机构地区:[1]National Health Commission Key Laboratory of Cardiovascular Regenerative Medicine,Central China Subcenter of National Center for Cardiovascular Diseases,Henan Cardiovascular Disease Center,Fuwai Central-China Cardiovascular Hospital,Central China Fuwai Hospital of Zhengzhou University,Zhengzhou,450046,China [2]Henan Key Laboratory of Chronic Disease Management,Central China Fuwai Hospital of Zhengzhou University,Zhengzhou,Henan,451464,China [3]Zhengzhou Key Laboratory of Cardiovascular Aging,Central China Fuwai Hospital of Zhengzhou University,Zhengzhou,Henan,451464,China [4]Department of Hematology,Henan Provincial People’s Hospital,Zhengzhou,Henan,450003,China [5]Department of Oncology,The First Affiliated Hospital of Zhengzhou University,Zhengzhou,China [6]Department of Anesthesiology,Affiliated Drum Tower Hospital of Medical School of Nanjing University,Nanjing,Jiangsu,210008,China [7]Department of Pathology,Central Hospital of Kaifeng City,Kaifeng,Henan,475000,China [8]Henan Key Laboratory of Molecular Pathology,Department of Molecular Pathology,The Affiliated Cancer Hospital of Zhengzhou University,Zhengzhou,Henan,450008,China
出 处:《Bioactive Materials》2024年第7期517-532,共16页生物活性材料(英文)

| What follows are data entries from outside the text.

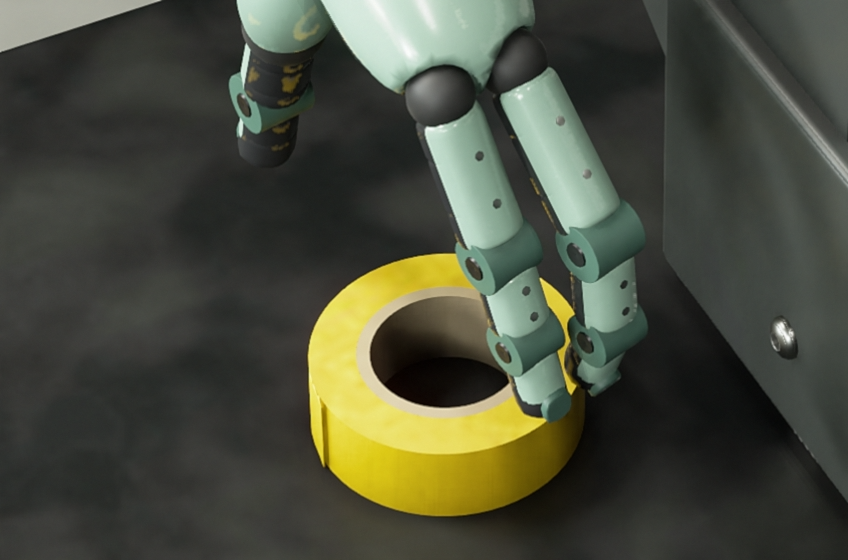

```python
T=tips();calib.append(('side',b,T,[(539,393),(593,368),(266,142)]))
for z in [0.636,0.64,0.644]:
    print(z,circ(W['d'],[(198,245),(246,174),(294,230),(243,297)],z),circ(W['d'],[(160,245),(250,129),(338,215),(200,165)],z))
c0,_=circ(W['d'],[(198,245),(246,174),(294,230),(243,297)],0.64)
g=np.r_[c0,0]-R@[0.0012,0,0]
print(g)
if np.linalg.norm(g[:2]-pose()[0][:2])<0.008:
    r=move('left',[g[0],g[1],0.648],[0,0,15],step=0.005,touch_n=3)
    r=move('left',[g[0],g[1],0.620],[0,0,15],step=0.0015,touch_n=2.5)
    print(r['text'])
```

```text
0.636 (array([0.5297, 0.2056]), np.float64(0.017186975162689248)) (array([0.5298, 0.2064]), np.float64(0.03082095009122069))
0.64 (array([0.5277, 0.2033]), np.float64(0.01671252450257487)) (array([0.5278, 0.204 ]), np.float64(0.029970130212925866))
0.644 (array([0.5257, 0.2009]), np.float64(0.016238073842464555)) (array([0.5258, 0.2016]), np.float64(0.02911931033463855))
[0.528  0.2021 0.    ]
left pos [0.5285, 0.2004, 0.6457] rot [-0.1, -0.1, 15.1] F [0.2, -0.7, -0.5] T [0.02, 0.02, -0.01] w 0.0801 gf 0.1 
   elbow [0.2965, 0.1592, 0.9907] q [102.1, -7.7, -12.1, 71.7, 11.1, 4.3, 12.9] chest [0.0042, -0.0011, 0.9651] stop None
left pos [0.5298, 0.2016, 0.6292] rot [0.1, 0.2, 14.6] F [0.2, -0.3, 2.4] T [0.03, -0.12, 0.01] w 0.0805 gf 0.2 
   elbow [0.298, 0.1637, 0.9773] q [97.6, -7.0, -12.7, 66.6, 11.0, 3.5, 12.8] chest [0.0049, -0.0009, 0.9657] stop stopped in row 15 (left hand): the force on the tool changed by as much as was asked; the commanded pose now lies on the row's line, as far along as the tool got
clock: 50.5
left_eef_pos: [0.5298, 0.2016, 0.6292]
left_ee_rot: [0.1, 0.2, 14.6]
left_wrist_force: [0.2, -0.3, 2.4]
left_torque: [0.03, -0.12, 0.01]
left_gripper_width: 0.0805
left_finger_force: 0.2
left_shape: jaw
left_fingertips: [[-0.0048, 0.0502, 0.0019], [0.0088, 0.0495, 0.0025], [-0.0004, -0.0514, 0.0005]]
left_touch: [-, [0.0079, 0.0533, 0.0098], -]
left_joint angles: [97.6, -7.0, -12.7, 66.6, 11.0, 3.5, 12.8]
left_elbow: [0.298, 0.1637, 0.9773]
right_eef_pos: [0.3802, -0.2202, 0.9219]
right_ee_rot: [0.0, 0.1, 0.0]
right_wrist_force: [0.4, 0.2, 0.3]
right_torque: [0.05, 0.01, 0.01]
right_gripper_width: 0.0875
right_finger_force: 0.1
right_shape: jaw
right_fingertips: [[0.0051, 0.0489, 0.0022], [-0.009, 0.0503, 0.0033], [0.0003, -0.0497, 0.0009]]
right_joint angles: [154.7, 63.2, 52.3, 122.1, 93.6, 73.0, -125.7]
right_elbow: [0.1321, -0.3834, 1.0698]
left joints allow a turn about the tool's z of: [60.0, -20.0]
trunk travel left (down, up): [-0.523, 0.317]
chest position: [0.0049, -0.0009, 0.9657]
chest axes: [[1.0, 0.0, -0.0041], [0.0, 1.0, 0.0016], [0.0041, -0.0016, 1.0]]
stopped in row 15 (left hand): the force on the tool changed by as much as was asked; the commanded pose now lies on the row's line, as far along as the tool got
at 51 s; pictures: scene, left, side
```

基 金:supported by National Natural Science Foundation of China (No.32100093,and 82100294);Natural Science Foundation of Henan Province (No.232300421175);Medical Science and Technology Project of Henan Province (SBGJ202302032);Henan Provincial Joint Fund of Science and Technology Research and Development Program (225200810075);The Young Elite Scientists Sponsorship Program by Henan Association for Science and Technology (Grant 2024HYTP048).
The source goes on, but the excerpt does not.